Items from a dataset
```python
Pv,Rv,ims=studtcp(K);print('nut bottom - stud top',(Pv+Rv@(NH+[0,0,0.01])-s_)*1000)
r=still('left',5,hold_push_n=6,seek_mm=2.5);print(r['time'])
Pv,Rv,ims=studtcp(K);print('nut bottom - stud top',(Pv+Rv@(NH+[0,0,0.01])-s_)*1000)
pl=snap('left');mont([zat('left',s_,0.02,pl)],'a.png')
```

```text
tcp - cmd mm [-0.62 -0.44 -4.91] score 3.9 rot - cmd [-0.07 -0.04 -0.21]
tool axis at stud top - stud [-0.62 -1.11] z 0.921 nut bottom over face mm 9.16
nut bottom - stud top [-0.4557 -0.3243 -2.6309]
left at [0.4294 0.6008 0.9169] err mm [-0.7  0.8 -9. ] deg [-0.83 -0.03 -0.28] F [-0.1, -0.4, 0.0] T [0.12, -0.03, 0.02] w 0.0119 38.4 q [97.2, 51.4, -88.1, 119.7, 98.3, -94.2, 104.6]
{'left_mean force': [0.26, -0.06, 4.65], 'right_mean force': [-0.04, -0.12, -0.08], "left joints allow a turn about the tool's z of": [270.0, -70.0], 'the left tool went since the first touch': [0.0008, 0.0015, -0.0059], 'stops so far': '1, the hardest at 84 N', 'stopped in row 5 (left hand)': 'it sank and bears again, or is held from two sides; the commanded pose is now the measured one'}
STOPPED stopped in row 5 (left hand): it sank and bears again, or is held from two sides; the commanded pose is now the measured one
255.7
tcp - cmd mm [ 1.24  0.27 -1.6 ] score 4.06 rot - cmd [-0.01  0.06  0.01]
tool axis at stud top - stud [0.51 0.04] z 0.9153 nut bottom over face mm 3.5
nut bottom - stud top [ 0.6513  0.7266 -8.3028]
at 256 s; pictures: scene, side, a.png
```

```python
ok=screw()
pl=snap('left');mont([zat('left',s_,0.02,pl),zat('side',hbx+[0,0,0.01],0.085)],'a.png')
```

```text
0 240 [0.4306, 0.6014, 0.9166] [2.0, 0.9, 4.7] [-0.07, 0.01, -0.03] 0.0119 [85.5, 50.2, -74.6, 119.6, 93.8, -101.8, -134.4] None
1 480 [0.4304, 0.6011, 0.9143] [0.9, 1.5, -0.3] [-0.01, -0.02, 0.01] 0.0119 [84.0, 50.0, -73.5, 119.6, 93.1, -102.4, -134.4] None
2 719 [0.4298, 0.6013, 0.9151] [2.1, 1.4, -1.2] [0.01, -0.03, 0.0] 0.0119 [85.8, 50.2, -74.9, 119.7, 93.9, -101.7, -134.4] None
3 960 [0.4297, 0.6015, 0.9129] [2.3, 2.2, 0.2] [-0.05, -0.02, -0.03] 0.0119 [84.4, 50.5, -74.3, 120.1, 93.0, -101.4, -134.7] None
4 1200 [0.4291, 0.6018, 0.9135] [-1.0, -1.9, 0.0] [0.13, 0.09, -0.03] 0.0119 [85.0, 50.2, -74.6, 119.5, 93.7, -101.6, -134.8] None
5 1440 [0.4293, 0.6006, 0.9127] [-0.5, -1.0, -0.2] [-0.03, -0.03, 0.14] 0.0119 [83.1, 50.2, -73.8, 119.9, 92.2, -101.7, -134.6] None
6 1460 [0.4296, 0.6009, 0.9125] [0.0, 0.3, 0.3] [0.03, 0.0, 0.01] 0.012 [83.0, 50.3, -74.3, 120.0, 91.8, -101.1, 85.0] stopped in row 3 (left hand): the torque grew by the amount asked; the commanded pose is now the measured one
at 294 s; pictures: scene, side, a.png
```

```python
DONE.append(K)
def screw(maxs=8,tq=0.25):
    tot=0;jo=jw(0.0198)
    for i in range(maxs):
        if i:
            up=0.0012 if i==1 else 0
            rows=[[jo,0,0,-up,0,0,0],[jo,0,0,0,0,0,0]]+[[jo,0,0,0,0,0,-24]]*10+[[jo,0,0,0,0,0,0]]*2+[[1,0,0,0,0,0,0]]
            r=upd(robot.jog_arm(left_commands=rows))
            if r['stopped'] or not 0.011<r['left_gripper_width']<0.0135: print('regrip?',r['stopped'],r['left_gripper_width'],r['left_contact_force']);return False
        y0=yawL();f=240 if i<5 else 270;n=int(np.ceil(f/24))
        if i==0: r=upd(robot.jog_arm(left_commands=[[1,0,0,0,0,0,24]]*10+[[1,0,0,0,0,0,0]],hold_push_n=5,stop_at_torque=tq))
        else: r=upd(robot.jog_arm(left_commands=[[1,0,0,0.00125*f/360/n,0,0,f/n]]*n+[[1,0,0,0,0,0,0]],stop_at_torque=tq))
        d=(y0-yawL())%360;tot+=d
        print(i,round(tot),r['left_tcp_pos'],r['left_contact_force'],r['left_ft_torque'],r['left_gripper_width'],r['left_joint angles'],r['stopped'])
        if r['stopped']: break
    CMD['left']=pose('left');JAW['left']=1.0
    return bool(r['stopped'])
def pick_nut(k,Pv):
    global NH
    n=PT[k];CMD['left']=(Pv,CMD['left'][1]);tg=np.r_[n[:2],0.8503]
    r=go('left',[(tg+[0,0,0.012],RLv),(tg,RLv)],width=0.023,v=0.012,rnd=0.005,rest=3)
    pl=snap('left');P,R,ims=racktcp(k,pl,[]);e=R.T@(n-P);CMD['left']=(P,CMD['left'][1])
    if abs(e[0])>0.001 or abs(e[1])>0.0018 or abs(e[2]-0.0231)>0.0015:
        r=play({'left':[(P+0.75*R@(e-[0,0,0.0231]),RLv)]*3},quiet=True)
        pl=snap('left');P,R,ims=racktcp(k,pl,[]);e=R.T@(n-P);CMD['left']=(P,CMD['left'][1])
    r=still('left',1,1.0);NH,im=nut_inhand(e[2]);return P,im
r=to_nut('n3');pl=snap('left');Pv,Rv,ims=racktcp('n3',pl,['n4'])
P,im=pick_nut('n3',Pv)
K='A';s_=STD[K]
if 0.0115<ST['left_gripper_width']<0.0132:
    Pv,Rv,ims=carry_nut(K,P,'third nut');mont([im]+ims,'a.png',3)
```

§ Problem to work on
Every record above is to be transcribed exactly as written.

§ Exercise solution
```python
Pv,Rv,ims=studtcp(K);print('nut bottom - stud top',(Pv+Rv@(NH+[0,0,0.01])-s_)*1000)
r=still('left',5,hold_push_n=6,seek_mm=2.5);print(r['time'])
Pv,Rv,ims=studtcp(K);print('nut bottom - stud top',(Pv+Rv@(NH+[0,0,0.01])-s_)*1000)
pl=snap('left');mont([zat('left',s_,0.02,pl)],'a.png')
```

```text
tcp - cmd mm [-0.62 -0.44 -4.91] score 3.9 rot - cmd [-0.07 -0.04 -0.21]
tool axis at stud top - stud [-0.62 -1.11] z 0.921 nut bottom over face mm 9.16
nut bottom - stud top [-0.4557 -0.3243 -2.6309]
left at [0.4294 0.6008 0.9169] err mm [-0.7  0.8 -9. ] deg [-0.83 -0.03 -0.28] F [-0.1, -0.4, 0.0] T [0.12, -0.03, 0.02] w 0.0119 38.4 q [97.2, 51.4, -88.1, 119.7, 98.3, -94.2, 104.6]
{'left_mean force': [0.26, -0.06, 4.65], 'right_mean force': [-0.04, -0.12, -0.08], "left joints allow a turn about the tool's z of": [270.0, -70.0], 'the left tool went since the first touch': [0.0008, 0.0015, -0.0059], 'stops so far': '1, the hardest at 84 N', 'stopped in row 5 (left hand)': 'it sank and bears again, or is held from two sides; the commanded pose is now the measured one'}
STOPPED stopped in row 5 (left hand): it sank and bears again, or is held from two sides; the commanded pose is now the measured one
255.7
tcp - cmd mm [ 1.24  0.27 -1.6 ] score 4.06 rot - cmd [-0.01  0.06  0.01]
tool axis at stud top - stud [0.51 0.04] z 0.9153 nut bottom over face mm 3.5
nut bottom - stud top [ 0.6513  0.7266 -8.3028]
at 256 s; pictures: scene, side, a.png
```

```python
ok=screw()
pl=snap('left');mont([zat('left',s_,0.02,pl),zat('side',hbx+[0,0,0.01],0.085)],'a.png')
```

```text
0 240 [0.4306, 0.6014, 0.9166] [2.0, 0.9, 4.7] [-0.07, 0.01, -0.03] 0.0119 [85.5, 50.2, -74.6, 119.6, 93.8, -101.8, -134.4] None
1 480 [0.4304, 0.6011, 0.9143] [0.9, 1.5, -0.3] [-0.01, -0.02, 0.01] 0.0119 [84.0, 50.0, -73.5, 119.6, 93.1, -102.4, -134.4] None
2 719 [0.4298, 0.6013, 0.9151] [2.1, 1.4, -1.2] [0.01, -0.03, 0.0] 0.0119 [85.8, 50.2, -74.9, 119.7, 93.9, -101.7, -134.4] None
3 960 [0.4297, 0.6015, 0.9129] [2.3, 2.2, 0.2] [-0.05, -0.02, -0.03] 0.0119 [84.4, 50.5, -74.3, 120.1, 93.0, -101.4, -134.7] None
4 1200 [0.4291, 0.6018, 0.9135] [-1.0, -1.9, 0.0] [0.13, 0.09, -0.03] 0.0119 [85.0, 50.2, -74.6, 119.5, 93.7, -101.6, -134.8] None
5 1440 [0.4293, 0.6006, 0.9127] [-0.5, -1.0, -0.2] [-0.03, -0.03, 0.14] 0.0119 [83.1, 50.2, -73.8, 119.9, 92.2, -101.7, -134.6] None
6 1460 [0.4296, 0.6009, 0.9125] [0.0, 0.3, 0.3] [0.03, 0.0, 0.01] 0.012 [83.0, 50.3, -74.3, 120.0, 91.8, -101.1, 85.0] stopped in row 3 (left hand): the torque grew by the amount asked; the commanded pose is now the measured one
at 294 s; pictures: scene, side, a.png
```

```python
DONE.append(K)
def screw(maxs=8,tq=0.25):
    tot=0;jo=jw(0.0198)
    for i in range(maxs):
        if i:
            up=0.0012 if i==1 else 0
            rows=[[jo,0,0,-up,0,0,0],[jo,0,0,0,0,0,0]]+[[jo,0,0,0,0,0,-24]]*10+[[jo,0,0,0,0,0,0]]*2+[[1,0,0,0,0,0,0]]
            r=upd(robot.jog_arm(left_commands=rows))
            if r['stopped'] or not 0.011<r['left_gripper_width']<0.0135: print('regrip?',r['stopped'],r['left_gripper_width'],r['left_contact_force']);return False
        y0=yawL();f=240 if i<5 else 270;n=int(np.ceil(f/24))
        if i==0: r=upd(robot.jog_arm(left_commands=[[1,0,0,0,0,0,24]]*10+[[1,0,0,0,0,0,0]],hold_push_n=5,stop_at_torque=tq))
        else: r=upd(robot.jog_arm(left_commands=[[1,0,0,0.00125*f/360/n,0,0,f/n]]*n+[[1,0,0,0,0,0,0]],stop_at_torque=tq))
        d=(y0-yawL())%360;tot+=d
        print(i,round(tot),r['left_tcp_pos'],r['left_contact_force'],r['left_ft_torque'],r['left_gripper_width'],r['left_joint angles'],r['stopped'])
        if r['stopped']: break
    CMD['left']=pose('left');JAW['left']=1.0
    return bool(r['stopped'])
def pick_nut(k,Pv):
    global NH
    n=PT[k];CMD['left']=(Pv,CMD['left'][1]);tg=np.r_[n[:2],0.8503]
    r=go('left',[(tg+[0,0,0.012],RLv),(tg,RLv)],width=0.023,v=0.012,rnd=0.005,rest=3)
    pl=snap('left');P,R,ims=racktcp(k,pl,[]);e=R.T@(n-P);CMD['left']=(P,CMD['left'][1])
    if abs(e[0])>0.001 or abs(e[1])>0.0018 or abs(e[2]-0.0231)>0.0015:
        r=play({'left':[(P+0.75*R@(e-[0,0,0.0231]),RLv)]*3},quiet=True)
        pl=snap('left');P,R,ims=racktcp(k,pl,[]);e=R.T@(n-P);CMD['left']=(P,CMD['left'][1])
    r=still('left',1,1.0);NH,im=nut_inhand(e[2]);return P,im
r=to_nut('n3');pl=snap('left');Pv,Rv,ims=racktcp('n3',pl,['n4'])
P,im=pick_nut('n3',Pv)
K='A';s_=STD[K]
if 0.0115<ST['left_gripper_width']<0.0132:
    Pv,Rv,ims=carry_nut(K,P,'third nut');mont([im]+ims,'a.png',3)
```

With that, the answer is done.